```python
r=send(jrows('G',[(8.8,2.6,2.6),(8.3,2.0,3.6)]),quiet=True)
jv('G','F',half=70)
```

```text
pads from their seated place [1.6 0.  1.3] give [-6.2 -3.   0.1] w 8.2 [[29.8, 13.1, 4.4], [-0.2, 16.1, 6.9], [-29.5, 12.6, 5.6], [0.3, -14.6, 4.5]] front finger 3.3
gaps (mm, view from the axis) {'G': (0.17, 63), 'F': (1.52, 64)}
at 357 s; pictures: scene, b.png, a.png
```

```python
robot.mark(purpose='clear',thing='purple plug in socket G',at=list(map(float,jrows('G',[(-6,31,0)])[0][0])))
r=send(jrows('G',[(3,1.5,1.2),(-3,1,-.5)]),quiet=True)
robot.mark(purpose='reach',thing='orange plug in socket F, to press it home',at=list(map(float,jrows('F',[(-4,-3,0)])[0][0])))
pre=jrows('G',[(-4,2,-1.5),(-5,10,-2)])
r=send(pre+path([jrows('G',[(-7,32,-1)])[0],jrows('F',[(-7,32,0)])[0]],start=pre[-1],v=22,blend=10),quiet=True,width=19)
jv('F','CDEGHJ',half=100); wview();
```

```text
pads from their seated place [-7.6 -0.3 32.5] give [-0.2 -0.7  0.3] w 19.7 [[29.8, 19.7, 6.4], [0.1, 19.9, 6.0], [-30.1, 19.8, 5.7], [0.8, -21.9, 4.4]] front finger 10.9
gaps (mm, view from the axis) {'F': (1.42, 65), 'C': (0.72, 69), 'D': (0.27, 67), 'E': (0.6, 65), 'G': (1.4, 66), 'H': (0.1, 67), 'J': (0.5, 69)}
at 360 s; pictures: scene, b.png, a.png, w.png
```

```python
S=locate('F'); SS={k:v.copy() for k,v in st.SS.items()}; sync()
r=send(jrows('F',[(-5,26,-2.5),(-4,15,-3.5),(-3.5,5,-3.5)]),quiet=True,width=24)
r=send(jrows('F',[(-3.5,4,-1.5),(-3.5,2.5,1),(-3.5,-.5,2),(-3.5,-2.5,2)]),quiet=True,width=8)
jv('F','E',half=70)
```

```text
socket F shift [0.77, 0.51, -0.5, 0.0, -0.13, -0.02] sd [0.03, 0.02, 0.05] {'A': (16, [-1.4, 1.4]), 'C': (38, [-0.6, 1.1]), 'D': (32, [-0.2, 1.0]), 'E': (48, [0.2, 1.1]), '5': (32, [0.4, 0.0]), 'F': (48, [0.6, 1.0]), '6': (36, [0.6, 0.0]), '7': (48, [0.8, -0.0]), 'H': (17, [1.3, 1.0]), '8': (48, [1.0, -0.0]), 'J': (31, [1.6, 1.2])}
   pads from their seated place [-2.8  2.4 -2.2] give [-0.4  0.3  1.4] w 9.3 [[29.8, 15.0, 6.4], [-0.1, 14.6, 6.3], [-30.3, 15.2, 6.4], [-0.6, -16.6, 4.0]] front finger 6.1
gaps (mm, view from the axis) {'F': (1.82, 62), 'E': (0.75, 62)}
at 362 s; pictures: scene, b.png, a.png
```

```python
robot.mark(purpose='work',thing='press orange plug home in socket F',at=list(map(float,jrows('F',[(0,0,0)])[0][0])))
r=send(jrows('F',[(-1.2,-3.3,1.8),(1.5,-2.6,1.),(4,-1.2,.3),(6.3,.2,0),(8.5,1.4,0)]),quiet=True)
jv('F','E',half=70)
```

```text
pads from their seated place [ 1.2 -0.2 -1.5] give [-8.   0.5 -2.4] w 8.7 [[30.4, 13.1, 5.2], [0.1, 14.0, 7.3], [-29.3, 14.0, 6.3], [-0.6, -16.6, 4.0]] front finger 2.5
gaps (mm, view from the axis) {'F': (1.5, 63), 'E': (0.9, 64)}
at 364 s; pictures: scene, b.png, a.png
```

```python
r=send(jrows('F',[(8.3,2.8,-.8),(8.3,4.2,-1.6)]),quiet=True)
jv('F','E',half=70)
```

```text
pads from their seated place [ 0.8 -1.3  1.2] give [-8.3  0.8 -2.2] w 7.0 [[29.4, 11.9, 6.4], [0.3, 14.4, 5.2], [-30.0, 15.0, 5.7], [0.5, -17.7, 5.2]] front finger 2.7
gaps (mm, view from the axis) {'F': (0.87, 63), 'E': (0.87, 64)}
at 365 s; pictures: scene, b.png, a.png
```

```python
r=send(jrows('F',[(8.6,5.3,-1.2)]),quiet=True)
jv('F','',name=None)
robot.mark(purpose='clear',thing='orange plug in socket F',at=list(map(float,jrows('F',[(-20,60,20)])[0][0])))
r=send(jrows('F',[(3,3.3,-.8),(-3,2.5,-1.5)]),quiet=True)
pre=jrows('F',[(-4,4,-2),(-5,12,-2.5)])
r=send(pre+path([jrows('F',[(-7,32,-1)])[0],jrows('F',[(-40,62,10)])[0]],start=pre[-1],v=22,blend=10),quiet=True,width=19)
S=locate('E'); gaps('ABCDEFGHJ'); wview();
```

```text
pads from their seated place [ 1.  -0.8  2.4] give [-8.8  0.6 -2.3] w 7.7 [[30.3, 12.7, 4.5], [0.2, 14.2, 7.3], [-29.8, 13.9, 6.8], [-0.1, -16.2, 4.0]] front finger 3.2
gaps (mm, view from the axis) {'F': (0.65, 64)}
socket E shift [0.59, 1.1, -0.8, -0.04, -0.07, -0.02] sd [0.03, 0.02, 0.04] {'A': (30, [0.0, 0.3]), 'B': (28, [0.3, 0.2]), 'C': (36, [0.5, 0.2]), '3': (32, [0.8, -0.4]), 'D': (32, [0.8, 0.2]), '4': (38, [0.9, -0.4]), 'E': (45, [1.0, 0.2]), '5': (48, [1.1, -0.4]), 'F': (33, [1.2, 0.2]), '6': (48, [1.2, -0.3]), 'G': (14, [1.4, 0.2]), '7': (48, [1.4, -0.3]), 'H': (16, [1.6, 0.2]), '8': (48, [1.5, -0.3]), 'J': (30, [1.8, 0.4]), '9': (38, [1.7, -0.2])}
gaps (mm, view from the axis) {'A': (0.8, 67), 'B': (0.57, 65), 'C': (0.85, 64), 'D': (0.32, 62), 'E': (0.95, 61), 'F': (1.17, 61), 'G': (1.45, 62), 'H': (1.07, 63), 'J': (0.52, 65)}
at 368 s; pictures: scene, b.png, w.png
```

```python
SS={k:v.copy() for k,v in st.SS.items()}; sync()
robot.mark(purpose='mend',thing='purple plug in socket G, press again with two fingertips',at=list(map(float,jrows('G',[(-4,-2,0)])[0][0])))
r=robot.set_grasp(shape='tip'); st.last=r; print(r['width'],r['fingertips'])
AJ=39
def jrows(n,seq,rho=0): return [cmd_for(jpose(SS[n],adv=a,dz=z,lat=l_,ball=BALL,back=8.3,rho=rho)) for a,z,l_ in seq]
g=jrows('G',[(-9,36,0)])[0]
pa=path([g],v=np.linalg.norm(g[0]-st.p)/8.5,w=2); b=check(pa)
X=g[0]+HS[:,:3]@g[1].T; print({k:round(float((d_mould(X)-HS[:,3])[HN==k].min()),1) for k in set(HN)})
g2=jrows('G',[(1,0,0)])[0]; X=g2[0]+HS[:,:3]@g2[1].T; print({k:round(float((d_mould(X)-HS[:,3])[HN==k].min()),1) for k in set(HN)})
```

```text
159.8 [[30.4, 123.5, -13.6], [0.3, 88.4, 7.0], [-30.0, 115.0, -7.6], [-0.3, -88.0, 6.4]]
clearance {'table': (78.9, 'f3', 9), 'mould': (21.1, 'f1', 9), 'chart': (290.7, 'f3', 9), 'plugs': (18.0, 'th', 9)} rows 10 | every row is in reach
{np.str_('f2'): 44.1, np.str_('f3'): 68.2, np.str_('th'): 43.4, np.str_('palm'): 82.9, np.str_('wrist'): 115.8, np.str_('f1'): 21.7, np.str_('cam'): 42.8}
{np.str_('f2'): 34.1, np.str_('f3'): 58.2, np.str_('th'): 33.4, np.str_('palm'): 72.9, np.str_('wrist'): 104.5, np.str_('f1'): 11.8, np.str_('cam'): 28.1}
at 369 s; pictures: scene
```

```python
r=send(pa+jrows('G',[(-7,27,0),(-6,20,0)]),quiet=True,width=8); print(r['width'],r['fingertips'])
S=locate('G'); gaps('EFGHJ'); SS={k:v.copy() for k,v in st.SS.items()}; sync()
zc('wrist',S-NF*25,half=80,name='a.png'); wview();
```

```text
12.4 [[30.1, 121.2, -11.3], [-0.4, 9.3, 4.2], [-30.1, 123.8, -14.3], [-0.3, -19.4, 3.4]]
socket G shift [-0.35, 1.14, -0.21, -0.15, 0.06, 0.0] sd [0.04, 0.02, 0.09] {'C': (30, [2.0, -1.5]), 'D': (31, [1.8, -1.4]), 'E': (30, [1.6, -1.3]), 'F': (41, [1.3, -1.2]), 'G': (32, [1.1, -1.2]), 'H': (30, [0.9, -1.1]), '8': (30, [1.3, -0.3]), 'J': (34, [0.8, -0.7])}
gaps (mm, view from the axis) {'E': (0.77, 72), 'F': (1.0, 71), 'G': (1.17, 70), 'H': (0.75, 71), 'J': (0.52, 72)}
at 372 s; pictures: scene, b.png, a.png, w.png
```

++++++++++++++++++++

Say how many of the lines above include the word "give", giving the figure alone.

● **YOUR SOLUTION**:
6